“Quisiera que me recuerden” dice el primer verso de un poema de Joaquín Areta, obrero y militante detenido desaparecido. Néstor Kirchner solía recitarlo, “shesheando” la ese. Como presidente, quiso que lo recordaran entreverando realizaciones, gestos y palabras inolvidables. Discursos o epigramas porque Kirchner fue un precursor del tuit con frases punzantes e inolvidables. “¿Qué te pasha Clarín?” entre tantas. Las palabras o las imágenes no funcionaban como simulacros: complementaban a los hechos.
El cuadro del dictador Jorge Rafael Videla no llegó descolgado: lo precedían la renovación de la Corte Suprema, la reapertura de la ESMA, la anulación de las leyes del perdón construida por los tres poderes del Estado. El gesto visibilizaba, popularizaba, la complejidad de la política pública.

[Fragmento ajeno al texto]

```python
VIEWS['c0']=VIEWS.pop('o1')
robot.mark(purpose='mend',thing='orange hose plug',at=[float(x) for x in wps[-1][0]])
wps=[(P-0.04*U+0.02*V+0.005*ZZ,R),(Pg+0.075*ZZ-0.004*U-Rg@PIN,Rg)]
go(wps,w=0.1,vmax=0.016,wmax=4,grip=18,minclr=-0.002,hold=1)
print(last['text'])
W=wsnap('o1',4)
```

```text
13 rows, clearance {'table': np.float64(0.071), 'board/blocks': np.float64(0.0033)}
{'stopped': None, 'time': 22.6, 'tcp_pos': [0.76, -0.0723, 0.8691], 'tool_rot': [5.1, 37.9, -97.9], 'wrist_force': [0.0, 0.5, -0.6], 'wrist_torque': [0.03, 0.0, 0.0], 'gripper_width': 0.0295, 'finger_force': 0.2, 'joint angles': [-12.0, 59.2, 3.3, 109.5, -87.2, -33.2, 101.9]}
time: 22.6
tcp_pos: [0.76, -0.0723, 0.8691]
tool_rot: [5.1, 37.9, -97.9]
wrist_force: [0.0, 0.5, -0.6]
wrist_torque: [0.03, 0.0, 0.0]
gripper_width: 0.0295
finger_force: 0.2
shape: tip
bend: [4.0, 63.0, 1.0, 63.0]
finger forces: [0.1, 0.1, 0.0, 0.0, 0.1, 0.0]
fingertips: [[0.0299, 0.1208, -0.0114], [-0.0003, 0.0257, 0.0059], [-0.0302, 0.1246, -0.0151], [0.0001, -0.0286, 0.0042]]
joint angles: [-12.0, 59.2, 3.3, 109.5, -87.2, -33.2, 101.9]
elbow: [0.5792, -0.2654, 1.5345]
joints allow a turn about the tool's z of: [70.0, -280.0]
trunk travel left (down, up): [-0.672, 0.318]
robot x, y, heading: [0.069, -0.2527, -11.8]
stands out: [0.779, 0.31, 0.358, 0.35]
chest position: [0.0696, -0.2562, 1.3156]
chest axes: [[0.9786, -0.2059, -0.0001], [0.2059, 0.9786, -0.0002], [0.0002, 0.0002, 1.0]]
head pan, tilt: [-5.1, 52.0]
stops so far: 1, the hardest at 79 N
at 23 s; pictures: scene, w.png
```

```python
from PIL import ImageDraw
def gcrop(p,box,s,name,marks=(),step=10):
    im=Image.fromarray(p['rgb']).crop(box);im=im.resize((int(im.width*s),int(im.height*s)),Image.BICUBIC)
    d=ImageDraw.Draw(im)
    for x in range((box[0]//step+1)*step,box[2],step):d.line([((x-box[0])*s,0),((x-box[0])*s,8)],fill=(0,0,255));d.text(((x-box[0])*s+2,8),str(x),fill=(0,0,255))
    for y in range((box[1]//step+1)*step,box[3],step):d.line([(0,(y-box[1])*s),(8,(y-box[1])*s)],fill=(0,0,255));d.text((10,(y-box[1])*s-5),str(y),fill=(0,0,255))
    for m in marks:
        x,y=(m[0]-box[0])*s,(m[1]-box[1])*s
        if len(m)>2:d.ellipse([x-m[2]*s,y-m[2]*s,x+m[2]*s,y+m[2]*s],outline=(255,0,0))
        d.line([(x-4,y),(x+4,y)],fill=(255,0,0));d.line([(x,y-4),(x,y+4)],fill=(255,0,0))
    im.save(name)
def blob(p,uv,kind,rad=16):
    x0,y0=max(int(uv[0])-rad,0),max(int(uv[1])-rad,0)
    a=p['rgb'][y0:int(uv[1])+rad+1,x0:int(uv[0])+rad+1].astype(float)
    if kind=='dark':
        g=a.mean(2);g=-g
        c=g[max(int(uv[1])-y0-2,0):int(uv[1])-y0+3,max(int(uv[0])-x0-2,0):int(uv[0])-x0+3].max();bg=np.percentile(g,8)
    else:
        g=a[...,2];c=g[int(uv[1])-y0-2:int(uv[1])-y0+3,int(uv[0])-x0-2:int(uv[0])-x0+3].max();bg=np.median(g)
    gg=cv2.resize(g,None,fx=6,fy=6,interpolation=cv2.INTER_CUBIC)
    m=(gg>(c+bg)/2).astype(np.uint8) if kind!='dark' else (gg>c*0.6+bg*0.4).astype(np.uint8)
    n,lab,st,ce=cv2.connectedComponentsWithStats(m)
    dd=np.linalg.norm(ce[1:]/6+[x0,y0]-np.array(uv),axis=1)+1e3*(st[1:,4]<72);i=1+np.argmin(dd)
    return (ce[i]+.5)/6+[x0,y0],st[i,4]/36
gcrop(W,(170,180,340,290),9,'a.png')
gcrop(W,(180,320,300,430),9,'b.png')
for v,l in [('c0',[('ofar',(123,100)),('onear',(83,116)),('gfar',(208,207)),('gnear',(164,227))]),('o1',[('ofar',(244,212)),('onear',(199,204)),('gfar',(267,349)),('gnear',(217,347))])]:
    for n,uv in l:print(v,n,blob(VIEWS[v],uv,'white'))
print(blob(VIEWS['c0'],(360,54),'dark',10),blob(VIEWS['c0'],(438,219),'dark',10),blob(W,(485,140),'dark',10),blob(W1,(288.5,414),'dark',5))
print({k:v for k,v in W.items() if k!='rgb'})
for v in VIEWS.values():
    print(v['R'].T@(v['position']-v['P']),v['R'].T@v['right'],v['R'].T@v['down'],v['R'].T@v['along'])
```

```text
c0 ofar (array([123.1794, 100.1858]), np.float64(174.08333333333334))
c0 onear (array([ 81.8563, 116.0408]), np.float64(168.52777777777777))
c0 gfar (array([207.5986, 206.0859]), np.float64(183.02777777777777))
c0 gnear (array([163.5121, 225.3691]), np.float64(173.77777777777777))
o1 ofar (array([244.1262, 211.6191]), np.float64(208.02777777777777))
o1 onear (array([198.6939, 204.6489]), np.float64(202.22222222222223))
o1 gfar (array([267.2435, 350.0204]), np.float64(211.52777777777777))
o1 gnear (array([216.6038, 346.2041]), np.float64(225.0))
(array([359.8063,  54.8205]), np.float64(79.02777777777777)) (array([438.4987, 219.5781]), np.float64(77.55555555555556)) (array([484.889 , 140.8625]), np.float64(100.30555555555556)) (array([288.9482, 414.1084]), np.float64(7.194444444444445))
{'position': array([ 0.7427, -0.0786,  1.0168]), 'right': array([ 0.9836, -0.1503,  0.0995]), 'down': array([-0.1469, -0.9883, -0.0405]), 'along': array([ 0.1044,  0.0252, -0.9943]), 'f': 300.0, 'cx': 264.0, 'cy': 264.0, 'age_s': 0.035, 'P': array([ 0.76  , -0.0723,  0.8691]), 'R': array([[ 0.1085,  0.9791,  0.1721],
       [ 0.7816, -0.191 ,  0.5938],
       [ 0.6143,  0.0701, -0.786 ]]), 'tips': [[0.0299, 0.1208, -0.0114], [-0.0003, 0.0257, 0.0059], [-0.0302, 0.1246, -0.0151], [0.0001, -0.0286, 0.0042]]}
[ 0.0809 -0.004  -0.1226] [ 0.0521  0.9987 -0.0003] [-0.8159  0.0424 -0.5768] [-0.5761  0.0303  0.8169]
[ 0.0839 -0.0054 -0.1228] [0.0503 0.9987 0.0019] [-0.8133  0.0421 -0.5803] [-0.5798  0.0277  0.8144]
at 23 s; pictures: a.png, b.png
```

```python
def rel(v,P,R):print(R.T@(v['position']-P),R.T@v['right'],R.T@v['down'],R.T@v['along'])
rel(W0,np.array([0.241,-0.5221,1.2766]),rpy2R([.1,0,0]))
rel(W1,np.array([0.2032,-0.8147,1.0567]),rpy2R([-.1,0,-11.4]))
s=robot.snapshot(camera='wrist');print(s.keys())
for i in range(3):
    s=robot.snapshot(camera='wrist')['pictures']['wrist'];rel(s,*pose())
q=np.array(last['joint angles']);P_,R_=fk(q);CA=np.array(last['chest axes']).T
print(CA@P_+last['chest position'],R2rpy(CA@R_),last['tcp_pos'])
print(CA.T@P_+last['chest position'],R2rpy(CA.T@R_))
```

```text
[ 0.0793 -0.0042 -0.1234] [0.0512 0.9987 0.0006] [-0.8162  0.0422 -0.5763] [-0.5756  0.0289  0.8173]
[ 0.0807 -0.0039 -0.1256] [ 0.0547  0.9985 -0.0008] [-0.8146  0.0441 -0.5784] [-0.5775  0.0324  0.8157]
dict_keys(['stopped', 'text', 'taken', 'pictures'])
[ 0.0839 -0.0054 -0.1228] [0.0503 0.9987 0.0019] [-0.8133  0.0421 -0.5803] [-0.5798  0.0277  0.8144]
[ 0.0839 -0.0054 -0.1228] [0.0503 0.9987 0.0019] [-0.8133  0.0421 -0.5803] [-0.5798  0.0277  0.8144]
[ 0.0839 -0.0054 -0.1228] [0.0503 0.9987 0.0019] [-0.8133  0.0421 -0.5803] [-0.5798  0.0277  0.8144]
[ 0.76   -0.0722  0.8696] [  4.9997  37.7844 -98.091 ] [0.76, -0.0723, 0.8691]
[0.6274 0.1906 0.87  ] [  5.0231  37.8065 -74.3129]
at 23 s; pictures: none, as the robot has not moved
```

A veces la intuición anticipaba a las movidas. Fidel Castro y Hugo Chávez estuvieron presentes en la jura. Por entonces Kirchner no estaba convencido de dedicarse mucho a la política internacional, menos aún de viajar fuera del país. Le parecía una pérdida de tiempo con tantas urgencias pendientes en la Argentina. A la vez, no terminaba de empatizar con el caribeño Chávez ni con el brasileño Lula da Silva. Se adaptó pronto porque asumió que la política exterior era un capítulo de la doméstica o viceversa. A los dos años, se tiraba paredes con Lula, ambos “conducían” al líder bolivariano (como éste mismo reconoció) en la Cumbre del ALCA o lo persuadían para que se jugase convocando al referéndum revocatorio. Redondeó el ciclo, durante el primer mandato de Cristina Fernández de Kirchner, aceptando la presidencia de UNASUR que asumió mientras poroteaba voto a voto en el Congreso para garantizar la ley de Matrimonio Igualitario. La única que votó en Diputados.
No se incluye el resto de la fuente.